Demokratie in Afghanistan, Palästina und im Irak, erste zaghafte, wenn auch noch halbherzige Versuche mit Kommunalwahlen in Saudi-Arabien, antisyrische Massenproteste für Freiheit und Demokratie im Libanon, und jetzt auch noch die Selbstverpflichtung Mubaraks zu freien Wahlen in Ägypten? Man kann die Dominosteine allmählich gar nicht mehr so schnell zählen, wie sie fallen.
Wer auch immer glaubte, die US-Außenpolitik wäre entweder nicht auf die Verbreitung der Demokratie gerichtet oder würde im Gegenteil bei genau dieser Demokratisierung scheitern, sollte jetzt eigentlich eines besseren belehrt sein. Die USA greifen sich eben nicht nur die bösen Buben, sondern lesen auch den eigenen Verbündeten die Leviten. Und das offenbar mit zunehmendem Erfolg.
Allmählich müßten den Kritikern von George W. Bush die Ausreden ausgehen, warum der Araber als solcher seine Freiheit lieber an die Lieblingsdiktatoren des europäischen Establishments abtritt, anstatt selbst von ihr Gebrauch zu machen. Und auch die unweigerlichen "Aber Ägypten, aber Saudi-Arabien"-Rufe jener, die dem US-Imperialismus aus grundsätzlichen Erwägungen jede Fähigkeit absprechen, frühere Fehler zu korrigieren, dürften hinfort etwas verhaltener vorgetragen werden.

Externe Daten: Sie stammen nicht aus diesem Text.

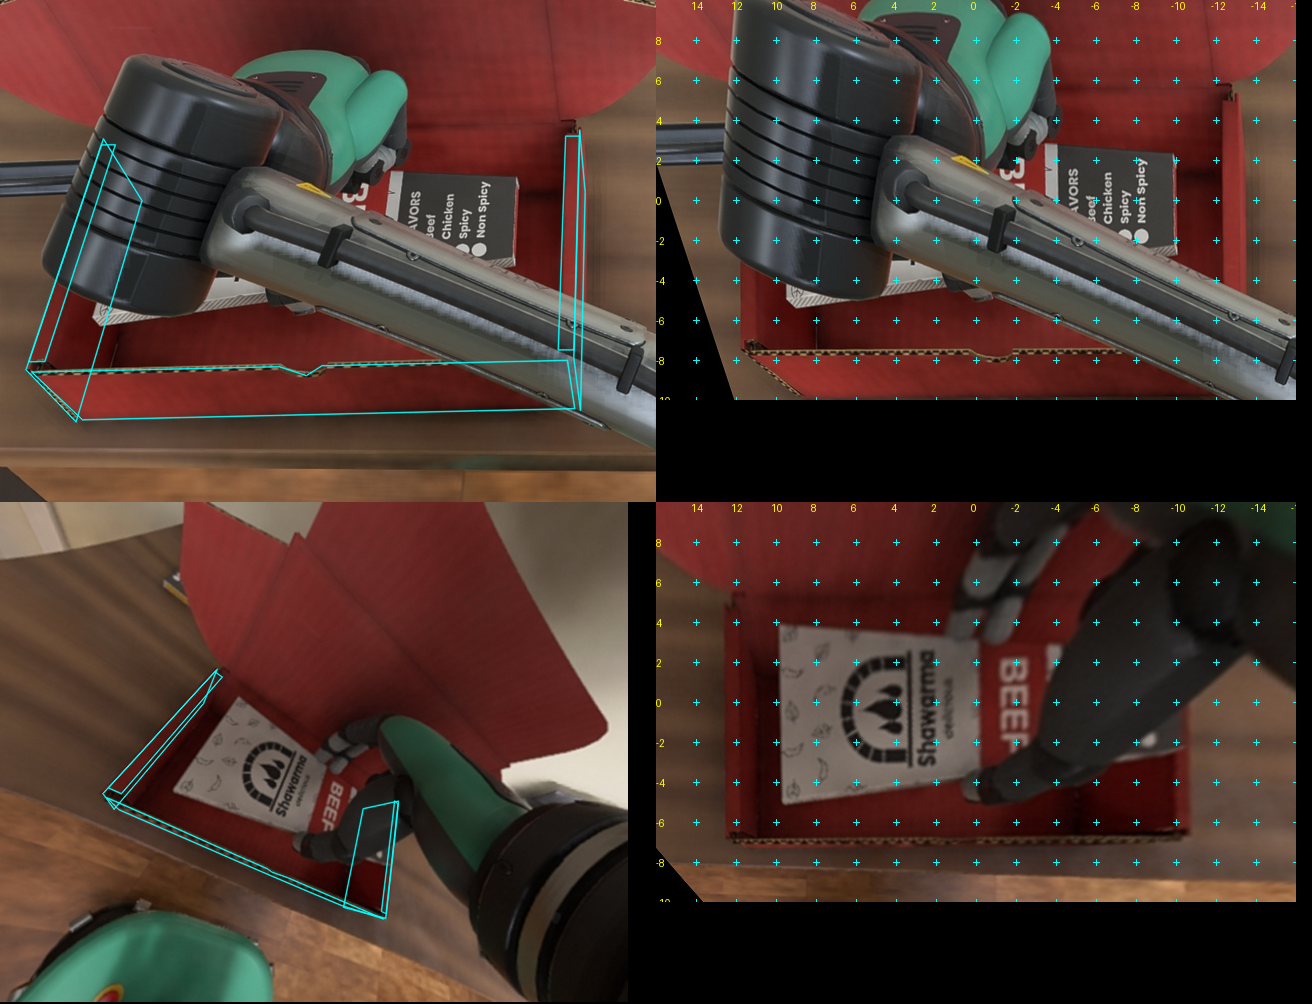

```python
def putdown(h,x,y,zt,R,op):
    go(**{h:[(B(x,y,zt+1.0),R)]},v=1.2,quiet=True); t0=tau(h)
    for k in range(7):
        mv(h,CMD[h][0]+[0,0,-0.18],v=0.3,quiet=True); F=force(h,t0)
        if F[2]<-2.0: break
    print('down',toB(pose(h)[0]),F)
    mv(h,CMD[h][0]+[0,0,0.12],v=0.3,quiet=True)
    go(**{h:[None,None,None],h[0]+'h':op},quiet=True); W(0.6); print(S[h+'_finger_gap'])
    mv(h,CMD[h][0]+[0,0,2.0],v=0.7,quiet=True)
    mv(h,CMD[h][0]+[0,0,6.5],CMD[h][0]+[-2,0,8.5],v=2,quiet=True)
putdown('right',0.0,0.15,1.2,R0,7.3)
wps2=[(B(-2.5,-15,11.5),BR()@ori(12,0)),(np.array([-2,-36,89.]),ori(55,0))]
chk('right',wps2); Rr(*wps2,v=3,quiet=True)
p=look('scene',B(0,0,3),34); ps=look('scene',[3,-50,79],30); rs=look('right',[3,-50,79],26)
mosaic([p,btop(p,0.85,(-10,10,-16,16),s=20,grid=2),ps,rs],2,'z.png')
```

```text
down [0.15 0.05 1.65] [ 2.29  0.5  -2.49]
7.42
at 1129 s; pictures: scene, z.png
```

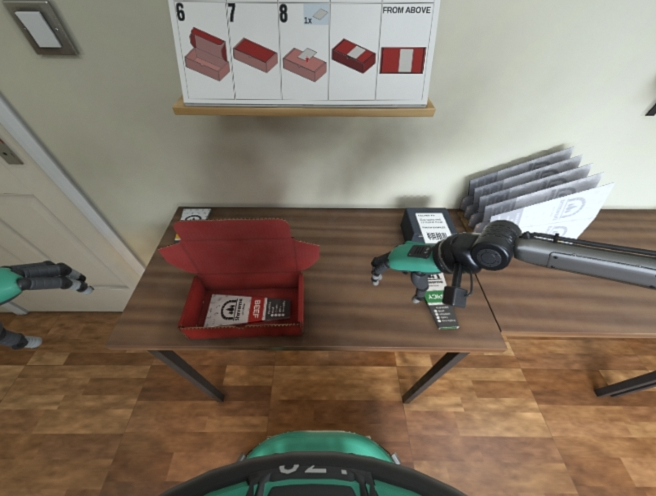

Das politische Beben, welches gerade den Nahen und Mittleren Osten erfaßt, erschüttert aber nicht nur die Herrschaft der dortigen Despoten, um die es jetzt plötzlich einsamer wird, es zertrümmert sogar noch tausende Kilometer entfernt in den Hauptstädten des alten Europa liebgewordene Illusionen wie z.B. die von der heilsamen Wirkung der moralisch ach so überlegenen "soft power".
Denn während Chirac und Schröder in den letzten Jahren nur auf Verlierer wie Saddam, Assad und Khameini gesetzt haben, und sich diesen gegenüber trotz schwerster Menschenrechtsverletzungen nicht zu mehr als "kritischem Dialog" verpflichten lassen wollten, haben die US-Cowboys auf vielleicht archaischere und weniger filigrane, dafür aber umso wirkungsvollere Methoden zurückgegriffen.
Denn die "Winds of Change", die jetzt den Wüstenstaub durcheinanderwirbeln, wurden nicht durch die heiße Luft europäischer Gesprächsdiplomatie erzeugt, sondern durch die Stiefel amerikanischer Marineinfanteristen, die Reifen ihrer Humvees, die Ketten der Abrams-Panzer, die Rotoren der Apache-Helikopter und die Triebwerke der trägergestützten Hornets.
Es wird daher Zeit für die Vertreter der "Achse des Friedens" darüber nachzudenken, ob deutsche G-3 Sturmgewehre, französische Mirage-Jagdbomber oder russische T-72-Tanks auch weiterhin nur im aussichtslosen Kampf für eine falsche Sache von den US-Streitkräften vorzeitig in Altmetall verwandelt werden, oder ob sie in Zukunft nicht lieber auch zu Symbolen der Befreiung statt der Unterdrückung werden wollen.
So alt sollte nicht mal das alte Europa sein, daß es nicht noch etwas dazulernen könnte.